The rule I contend for is this: that the statutes of this State authorize counties and municipal corporations to be sued in garnishment, but that this general authority to sue does not repeal the rule of public, policy which forbids it in case such garnishment will embarrass them in their governmental functions. This principle is expressly ruled in Lewis v. City of Denver, 9 Colo. App. 328, 48 Pac. Rep. 317, and Troy Laundry & Machinery Co. v. City of Denver. 11 Colo. App. 368, 53 Pac. Rep. 256, wherein it was held that although the statute expressly authorized municipal corporations to be garnisheed, yet that this statute would not be held to authorize garnishment of the salary of a municipal officer because public policy forbade it. I think it finds support also in the decisions of this court in Post v. Love, 19 Fla. 634, and Crescent Ins. Co. of New Orleans v. Bear, 23 Fla. 50, 1 South. Rep. 318. In those cases it was held that garnishment does not lie against an executor during the progress of the administration of an estate to reach a legacy bequeathed to a debtor, and that a debt due a partnership can not be garnished by a creditor of one of the parties, although the statute authorizes the writ to issue against “any person *274or persons,” which clearly embraces executors and persons indebted to partnerships. Although our statute by the use of the term “third person” would embrace persons who act as-receivers, clerks of the court, sheriffs or other officers holding money in a fiduciary capacity, yet many courts hold and probably this court would hold that no recovery could be had in garnishment against them, not because such receiver, clerk or sheriff is not a “person,” but because public policy forbids it. They are not exempt from suit because not embraced in the garnishment statutes, but no recovery can behad against them on grounds of public policy if the facts are made to appear.

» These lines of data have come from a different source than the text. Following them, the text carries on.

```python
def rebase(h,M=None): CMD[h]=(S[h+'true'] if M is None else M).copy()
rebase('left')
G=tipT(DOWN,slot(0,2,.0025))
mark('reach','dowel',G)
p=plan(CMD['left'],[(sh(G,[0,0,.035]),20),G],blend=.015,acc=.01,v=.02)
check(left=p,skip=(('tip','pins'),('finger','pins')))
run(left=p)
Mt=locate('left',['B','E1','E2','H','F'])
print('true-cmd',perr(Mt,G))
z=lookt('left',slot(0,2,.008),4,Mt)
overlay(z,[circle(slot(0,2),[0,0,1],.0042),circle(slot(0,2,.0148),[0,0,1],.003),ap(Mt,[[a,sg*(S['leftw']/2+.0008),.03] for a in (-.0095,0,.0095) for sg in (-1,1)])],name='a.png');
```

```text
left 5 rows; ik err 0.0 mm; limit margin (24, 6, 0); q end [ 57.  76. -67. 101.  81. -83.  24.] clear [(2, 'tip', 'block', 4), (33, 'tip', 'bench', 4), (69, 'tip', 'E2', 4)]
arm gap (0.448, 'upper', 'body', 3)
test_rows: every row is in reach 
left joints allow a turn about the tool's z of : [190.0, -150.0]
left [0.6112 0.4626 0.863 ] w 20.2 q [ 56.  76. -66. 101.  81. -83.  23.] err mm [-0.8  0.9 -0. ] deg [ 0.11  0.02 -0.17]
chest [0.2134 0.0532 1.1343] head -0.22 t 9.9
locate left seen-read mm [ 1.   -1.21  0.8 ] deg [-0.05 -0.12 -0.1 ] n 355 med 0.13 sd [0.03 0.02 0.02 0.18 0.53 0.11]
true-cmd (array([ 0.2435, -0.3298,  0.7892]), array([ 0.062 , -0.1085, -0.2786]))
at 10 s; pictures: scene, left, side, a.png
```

In the present case the county made no defense. It does not affirmatively appear upon the fact of the record that the debt sought to be garnished was one which was exempt from garnishment upon grounds- of public policy, and the default admits that it was not. I think, therefore, that the judgment ought to be affirmed. I regard the principle decided in this case as an important one, and sufficiently broad to exempt cities and towns from garnishment, and to declare absolutely void any judgment against municipal corporations in garnishment proceedings, because the courts have no jurisdiction to render them. Because of its importance and the great hardship upon creditors of withdrawing from the grasp of process in their favor all debts due by cities, towns and counties, of whatever nature, I have thought best to express my views at length.
In my opinion the judgment ought to be affirmed.